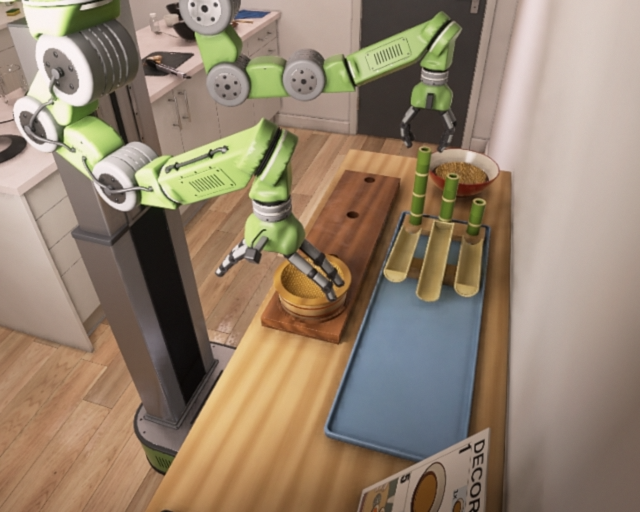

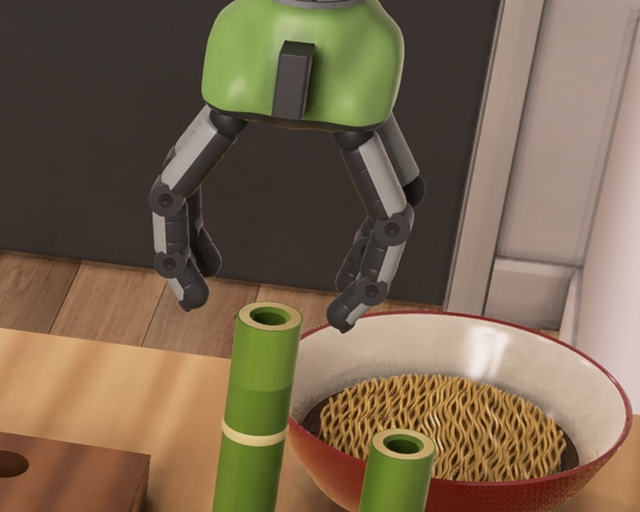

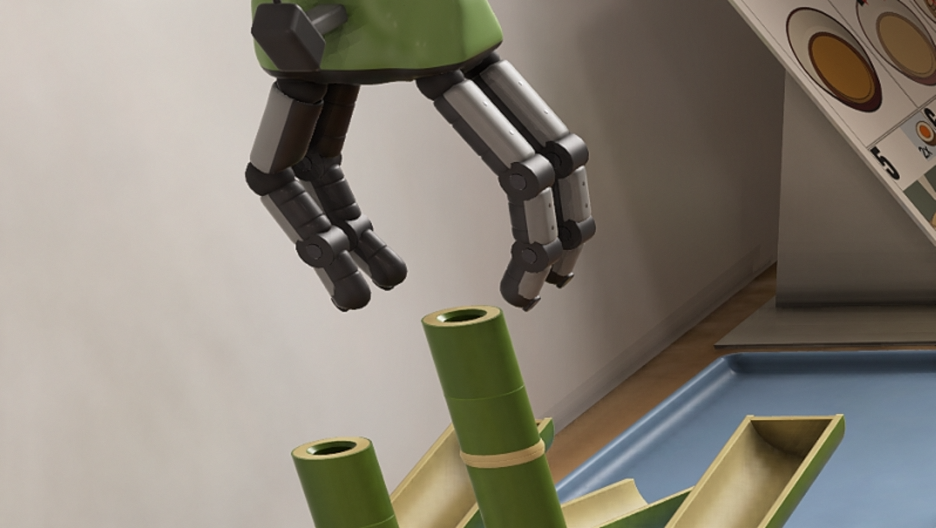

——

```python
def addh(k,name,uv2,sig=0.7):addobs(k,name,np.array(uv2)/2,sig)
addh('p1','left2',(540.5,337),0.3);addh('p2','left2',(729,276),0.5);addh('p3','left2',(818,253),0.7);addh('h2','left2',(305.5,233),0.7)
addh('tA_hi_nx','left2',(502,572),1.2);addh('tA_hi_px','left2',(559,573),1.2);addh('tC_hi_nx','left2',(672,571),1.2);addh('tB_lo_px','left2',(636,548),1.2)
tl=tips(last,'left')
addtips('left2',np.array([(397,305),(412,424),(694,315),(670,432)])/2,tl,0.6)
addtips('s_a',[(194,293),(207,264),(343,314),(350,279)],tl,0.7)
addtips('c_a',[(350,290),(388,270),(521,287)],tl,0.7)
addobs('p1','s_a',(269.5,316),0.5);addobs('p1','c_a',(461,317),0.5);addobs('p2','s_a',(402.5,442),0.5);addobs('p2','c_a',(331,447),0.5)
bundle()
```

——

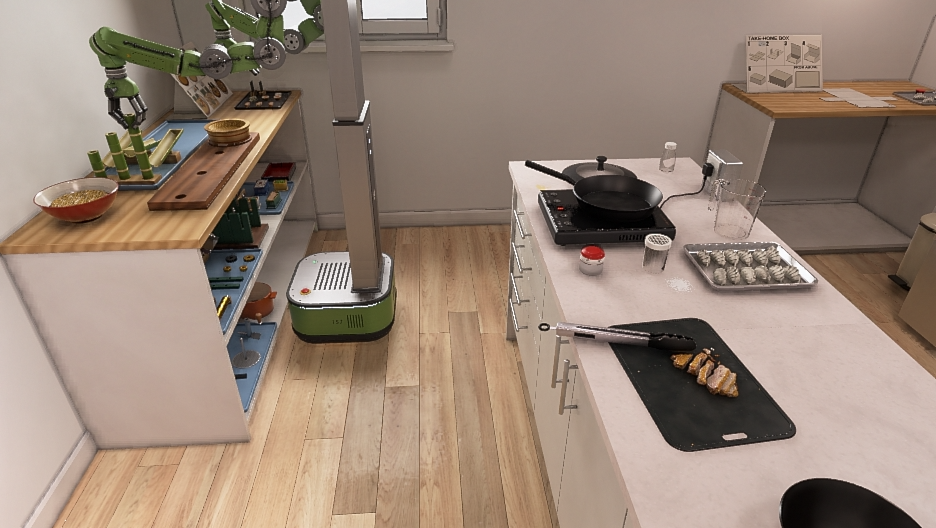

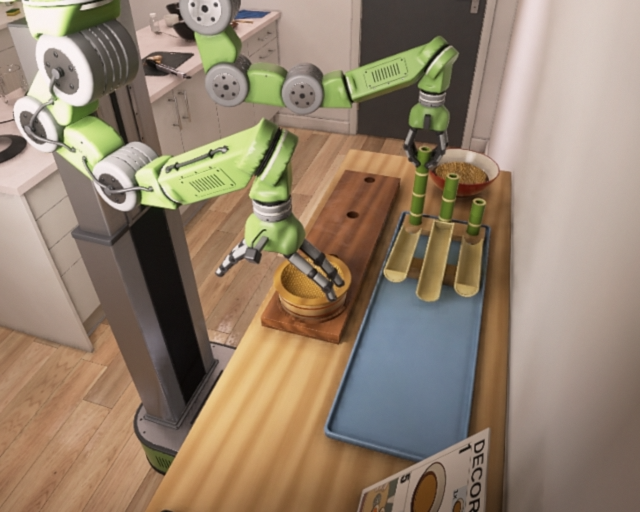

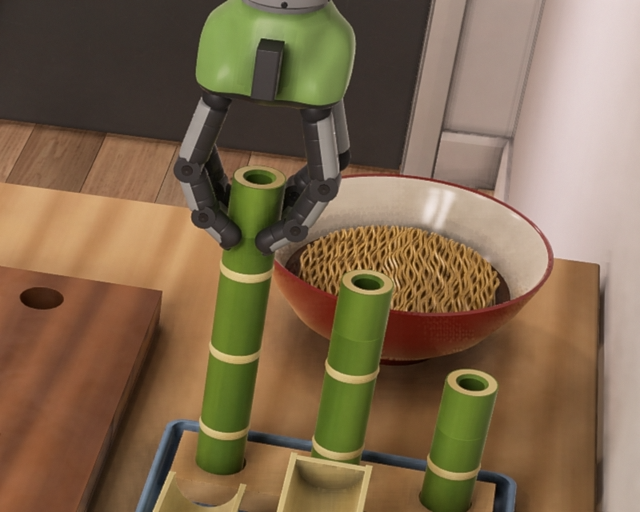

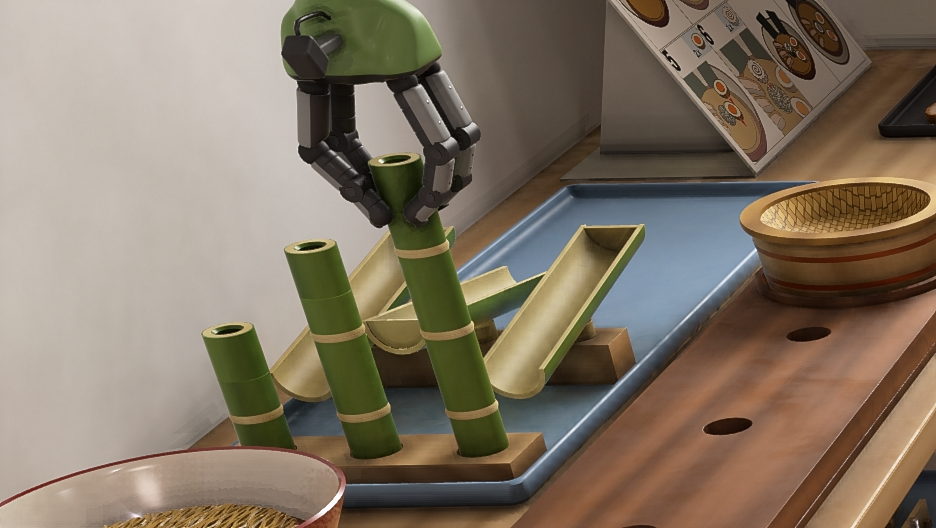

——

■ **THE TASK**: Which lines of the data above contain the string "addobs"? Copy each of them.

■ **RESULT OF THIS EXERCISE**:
def addh(k,name,uv2,sig=0.7):addobs(k,name,np.array(uv2)/2,sig)
addobs('p1','s_a',(269.5,316),0.5);addobs('p1','c_a',(461,317),0.5);addobs('p2','s_a',(402.5,442),0.5);addobs('p2','c_a',(331,447),0.5)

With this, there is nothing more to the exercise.